In 1857, a new lodge in connection with the Loyal Order of Ancient Shepherds – Ashton Unity, was formed at the house of John Banks, under the sign of Uncle Tom’s Cabin.

This strange society had been formed on Christmas Day 1826, when several groups came together to create a mutually beneficial society. It came into existence in consequence of the refusal of the officers of the Manchester Unity to permit the opening of an additional lodge in Ashton-Under-Lyne.

The aim of the Order of Ancient Shepherds was “To relieve the sick, bury the dead, and assist each other in all cases of unavoidable distress, so far as in our power lies, and for the promotion of peace and goodwill towards the human race.”

They drew their mythology from biblical sources, emphasising pastoral aspects of mutuality that could be exercised for and by members of the lodge.

The pioneers attached importance to regalia and symbolism. When completing lodge business all members had to wear aprons made of lambskins with the wool on. The Chief Shepherd was to wear a mantle. Guardians were decorated with sheep shears, and to wear broad brimmed hats, and the Minstrel was to carry a harp, an imitation of the Biblical shepherd David.

In 1829 it was designated the Loyal Order of Ancient Shepherds. Loyal referring to the Crown, and Shepherds referring to the nativity of Jesus.

Loyal Order of Ancient Shepherds. A photograph of typical regalia.
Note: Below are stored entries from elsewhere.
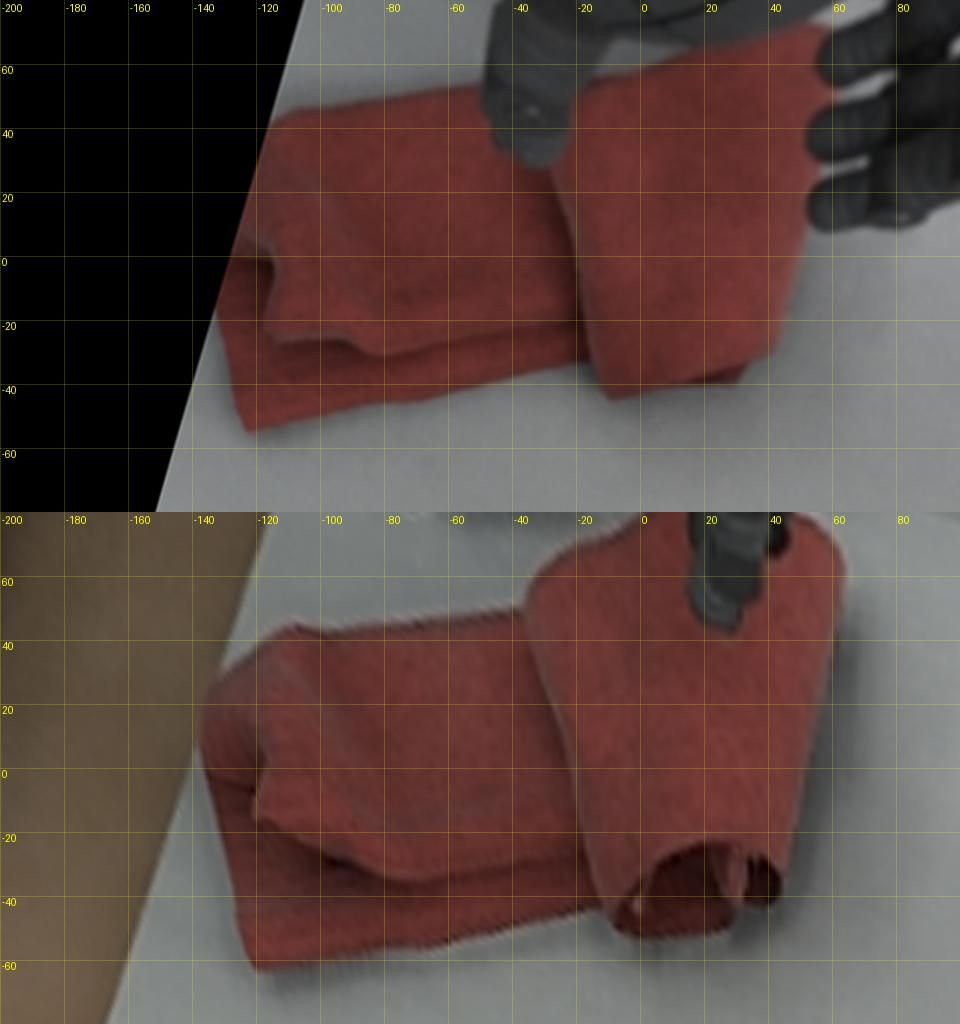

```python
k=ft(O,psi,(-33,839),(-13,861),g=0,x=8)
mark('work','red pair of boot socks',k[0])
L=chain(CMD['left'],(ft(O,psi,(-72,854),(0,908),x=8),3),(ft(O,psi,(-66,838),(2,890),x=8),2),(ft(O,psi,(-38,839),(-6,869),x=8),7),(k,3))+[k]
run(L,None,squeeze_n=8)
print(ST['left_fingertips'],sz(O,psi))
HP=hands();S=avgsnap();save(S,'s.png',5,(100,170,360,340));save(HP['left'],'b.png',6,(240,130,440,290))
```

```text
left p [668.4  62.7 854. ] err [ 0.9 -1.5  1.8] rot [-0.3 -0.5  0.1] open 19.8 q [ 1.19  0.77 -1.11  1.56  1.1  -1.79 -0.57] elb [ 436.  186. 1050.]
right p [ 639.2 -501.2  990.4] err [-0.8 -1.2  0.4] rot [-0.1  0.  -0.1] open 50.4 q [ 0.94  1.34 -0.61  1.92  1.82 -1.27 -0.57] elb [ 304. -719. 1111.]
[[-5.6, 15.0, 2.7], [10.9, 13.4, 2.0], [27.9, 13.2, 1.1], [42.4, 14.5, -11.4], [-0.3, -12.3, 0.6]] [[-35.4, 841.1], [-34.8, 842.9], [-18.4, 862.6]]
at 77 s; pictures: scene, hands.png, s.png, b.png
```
Sadly, not in Sheffield, but taken at Springhills, Shotts, about 1896. Image: North Lanarkshire Council

Shepherdry was introduced into Sheffield with the Shepherd’s Care Lodge in 1852. It was followed by the opening of the Sir Colin Campbell Lodge in 1853 and afterwards several other lodges, including Uncle Tom’s Cabin, opened.

It held its national AGM at the Cutlers’ Hall in 1867 and at the Church Institute in 1886. It survived in Sheffield until 1930 when all the Sheffield District lodges transferred to the City of Leeds District.

Interestingly, the society still exists, and became Shepherds Friendly in the 1990s, now offering Isas, investments, life insurance and income protection.